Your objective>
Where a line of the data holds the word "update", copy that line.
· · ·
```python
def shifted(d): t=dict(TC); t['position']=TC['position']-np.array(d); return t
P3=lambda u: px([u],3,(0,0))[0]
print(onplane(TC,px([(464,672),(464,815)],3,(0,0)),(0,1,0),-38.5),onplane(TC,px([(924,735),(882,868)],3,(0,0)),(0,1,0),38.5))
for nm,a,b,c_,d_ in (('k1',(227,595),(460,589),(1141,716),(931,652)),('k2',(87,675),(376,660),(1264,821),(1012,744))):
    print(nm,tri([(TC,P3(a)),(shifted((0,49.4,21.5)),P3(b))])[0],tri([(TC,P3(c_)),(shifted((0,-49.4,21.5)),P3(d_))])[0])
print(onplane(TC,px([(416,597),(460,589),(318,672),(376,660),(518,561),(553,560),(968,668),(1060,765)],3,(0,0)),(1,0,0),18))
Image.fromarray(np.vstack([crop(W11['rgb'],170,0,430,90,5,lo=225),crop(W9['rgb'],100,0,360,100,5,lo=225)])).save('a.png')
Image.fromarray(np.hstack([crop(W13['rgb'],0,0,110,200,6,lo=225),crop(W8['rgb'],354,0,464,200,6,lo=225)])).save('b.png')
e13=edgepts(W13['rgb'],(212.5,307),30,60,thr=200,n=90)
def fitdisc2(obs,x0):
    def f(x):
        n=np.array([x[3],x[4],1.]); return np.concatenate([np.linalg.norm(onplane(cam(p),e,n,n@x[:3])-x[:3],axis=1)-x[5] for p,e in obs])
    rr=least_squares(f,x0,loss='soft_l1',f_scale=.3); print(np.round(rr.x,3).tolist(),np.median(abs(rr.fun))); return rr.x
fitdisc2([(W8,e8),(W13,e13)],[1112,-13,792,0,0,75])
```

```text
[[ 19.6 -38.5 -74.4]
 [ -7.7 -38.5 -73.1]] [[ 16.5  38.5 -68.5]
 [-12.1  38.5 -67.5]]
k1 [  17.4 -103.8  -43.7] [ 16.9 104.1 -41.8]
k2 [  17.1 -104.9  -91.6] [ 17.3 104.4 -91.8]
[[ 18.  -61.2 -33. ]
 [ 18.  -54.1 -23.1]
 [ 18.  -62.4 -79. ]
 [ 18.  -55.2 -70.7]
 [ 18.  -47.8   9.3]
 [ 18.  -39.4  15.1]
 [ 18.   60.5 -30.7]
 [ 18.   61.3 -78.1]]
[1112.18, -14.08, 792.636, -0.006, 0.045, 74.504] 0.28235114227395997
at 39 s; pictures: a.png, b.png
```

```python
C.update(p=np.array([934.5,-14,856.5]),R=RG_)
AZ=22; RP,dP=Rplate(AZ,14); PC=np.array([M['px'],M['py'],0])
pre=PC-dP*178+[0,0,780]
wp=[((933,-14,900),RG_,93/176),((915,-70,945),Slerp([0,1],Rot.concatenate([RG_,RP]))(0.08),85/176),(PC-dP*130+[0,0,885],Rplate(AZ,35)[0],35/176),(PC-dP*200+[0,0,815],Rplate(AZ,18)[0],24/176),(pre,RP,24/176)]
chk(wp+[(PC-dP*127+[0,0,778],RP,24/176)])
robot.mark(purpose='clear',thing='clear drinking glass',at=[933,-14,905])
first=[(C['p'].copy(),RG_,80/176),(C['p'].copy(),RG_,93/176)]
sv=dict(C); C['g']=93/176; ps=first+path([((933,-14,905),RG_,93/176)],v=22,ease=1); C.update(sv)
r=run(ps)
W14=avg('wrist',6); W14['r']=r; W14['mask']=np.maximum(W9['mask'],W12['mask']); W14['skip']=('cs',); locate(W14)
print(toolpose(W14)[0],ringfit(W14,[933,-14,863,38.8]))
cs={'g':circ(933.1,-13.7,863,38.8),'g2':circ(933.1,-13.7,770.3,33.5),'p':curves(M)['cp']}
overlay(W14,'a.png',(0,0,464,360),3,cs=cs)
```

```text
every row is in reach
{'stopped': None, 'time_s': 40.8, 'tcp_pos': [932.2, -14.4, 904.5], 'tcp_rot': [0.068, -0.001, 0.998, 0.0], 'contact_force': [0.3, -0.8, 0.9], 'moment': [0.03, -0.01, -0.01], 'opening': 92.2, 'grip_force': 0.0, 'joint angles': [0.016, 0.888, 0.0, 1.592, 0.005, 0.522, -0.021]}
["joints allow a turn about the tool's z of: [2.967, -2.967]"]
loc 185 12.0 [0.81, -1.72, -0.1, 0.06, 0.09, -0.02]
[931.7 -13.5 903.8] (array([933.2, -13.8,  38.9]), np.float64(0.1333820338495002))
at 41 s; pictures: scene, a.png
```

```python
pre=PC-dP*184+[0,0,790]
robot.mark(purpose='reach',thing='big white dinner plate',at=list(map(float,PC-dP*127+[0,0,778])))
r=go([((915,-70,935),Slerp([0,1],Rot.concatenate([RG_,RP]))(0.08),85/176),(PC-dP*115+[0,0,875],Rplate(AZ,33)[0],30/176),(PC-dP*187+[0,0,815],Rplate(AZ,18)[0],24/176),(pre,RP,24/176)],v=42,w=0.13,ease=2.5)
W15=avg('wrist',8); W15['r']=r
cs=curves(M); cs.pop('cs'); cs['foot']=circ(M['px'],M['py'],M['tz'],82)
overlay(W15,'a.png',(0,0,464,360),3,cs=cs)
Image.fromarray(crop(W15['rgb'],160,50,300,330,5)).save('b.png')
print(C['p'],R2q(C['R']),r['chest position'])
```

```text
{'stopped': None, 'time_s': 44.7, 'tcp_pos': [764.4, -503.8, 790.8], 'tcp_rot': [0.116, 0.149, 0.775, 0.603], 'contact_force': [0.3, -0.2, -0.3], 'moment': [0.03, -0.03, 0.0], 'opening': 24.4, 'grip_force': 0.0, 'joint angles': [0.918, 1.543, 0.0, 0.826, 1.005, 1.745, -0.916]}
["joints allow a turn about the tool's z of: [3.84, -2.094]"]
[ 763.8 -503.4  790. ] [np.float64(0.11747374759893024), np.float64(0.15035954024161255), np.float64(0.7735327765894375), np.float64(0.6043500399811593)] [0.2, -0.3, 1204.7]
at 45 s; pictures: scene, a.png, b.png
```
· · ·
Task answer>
C.update(p=np.array([934.5,-14,856.5]),R=RG_)
sv=dict(C); C['g']=93/176; ps=first+path([((933,-14,905),RG_,93/176)],v=22,ease=1); C.update(sv)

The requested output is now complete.